The statement added that Okoro had not been arrested or jailed for assault because he did not actually commit an assault in the first place. He was arrested, they said, because he managed to disarm the guard who was escorting him to the parking garage.

The document claims that Okoro, a former student at the Lekki-Epe International College, had “allegedly targeted mostly Nigerians” at the toll gate. This was reportedly made in retaliation for the students killing another of his classmates, who he thought was gay. The accusation, however, was based on a rumor passed along by one of Okoro’s classmates and has been widely rejected by others.

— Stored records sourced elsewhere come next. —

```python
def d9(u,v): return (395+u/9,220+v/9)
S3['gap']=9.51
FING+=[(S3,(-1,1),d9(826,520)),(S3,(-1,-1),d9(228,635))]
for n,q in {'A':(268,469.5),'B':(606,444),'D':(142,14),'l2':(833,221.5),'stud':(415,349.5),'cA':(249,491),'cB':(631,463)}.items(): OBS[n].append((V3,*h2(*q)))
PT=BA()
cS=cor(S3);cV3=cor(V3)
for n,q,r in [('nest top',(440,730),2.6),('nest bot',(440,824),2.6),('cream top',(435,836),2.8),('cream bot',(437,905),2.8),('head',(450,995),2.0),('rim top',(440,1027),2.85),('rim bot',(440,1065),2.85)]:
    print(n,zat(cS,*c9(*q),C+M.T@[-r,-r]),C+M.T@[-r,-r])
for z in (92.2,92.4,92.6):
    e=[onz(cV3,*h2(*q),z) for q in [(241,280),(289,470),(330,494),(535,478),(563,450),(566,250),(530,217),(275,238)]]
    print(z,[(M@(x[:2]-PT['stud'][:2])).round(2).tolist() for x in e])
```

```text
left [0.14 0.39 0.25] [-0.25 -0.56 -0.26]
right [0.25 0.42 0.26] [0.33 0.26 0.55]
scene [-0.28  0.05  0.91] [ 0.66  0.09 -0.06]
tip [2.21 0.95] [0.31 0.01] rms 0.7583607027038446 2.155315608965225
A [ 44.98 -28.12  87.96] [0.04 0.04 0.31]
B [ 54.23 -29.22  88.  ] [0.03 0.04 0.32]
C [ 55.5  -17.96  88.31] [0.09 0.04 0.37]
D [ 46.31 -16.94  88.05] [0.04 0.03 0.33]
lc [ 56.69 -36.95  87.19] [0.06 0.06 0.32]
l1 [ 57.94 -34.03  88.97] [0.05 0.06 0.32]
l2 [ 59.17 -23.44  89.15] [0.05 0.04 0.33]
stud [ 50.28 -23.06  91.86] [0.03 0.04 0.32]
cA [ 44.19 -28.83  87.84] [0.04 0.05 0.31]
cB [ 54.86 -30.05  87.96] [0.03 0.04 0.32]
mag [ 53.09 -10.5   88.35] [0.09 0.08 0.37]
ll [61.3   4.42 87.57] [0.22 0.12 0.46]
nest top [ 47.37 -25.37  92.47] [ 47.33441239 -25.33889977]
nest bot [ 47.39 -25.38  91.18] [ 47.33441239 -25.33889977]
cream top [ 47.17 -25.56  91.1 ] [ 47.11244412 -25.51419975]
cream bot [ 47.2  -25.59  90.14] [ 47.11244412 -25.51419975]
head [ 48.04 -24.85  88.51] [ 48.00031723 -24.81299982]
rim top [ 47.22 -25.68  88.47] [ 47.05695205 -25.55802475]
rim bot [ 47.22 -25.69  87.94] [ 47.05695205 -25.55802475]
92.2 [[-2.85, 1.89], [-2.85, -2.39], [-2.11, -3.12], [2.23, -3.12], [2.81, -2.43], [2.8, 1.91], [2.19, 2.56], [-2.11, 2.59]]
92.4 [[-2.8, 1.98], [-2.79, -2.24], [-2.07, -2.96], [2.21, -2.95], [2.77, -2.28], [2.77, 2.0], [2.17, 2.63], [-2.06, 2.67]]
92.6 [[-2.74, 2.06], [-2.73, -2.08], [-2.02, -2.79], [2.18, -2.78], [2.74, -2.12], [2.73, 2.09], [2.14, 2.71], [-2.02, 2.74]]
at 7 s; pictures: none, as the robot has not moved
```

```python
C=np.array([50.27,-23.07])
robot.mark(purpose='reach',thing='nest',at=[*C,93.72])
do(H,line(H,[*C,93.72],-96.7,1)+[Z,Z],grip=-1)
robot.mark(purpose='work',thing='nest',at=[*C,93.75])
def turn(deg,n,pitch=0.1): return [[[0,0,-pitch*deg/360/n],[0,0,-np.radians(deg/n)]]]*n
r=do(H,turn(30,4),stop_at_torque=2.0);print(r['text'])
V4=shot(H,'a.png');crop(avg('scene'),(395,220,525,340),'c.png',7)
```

Another investigation by journalist Evelyn Osagie for The Guardian linked Okoro to the assassination of a fellow student, Okuda Amaju, in 2012. The attack allegedly began after Amaju used Facebook to seduce a new male classmate who was then retaliating with a video. The video, which is reportedly still circulating on the internet, is in fact only an excerpt of a conversation the two teens had in front of a mirror, but it apparently ignited a huge cross-fire in the school. Amaju was fatally shot multiple times in the head and neck, allegedly by a high school friend of Okoro.

A new report from the online news portal Premium Times claims that a preliminary search of the Lekki-Epe toll area has revealed that at least 28 people have been killed by gunfire at the toll gates since 2000, the year when the road was opened.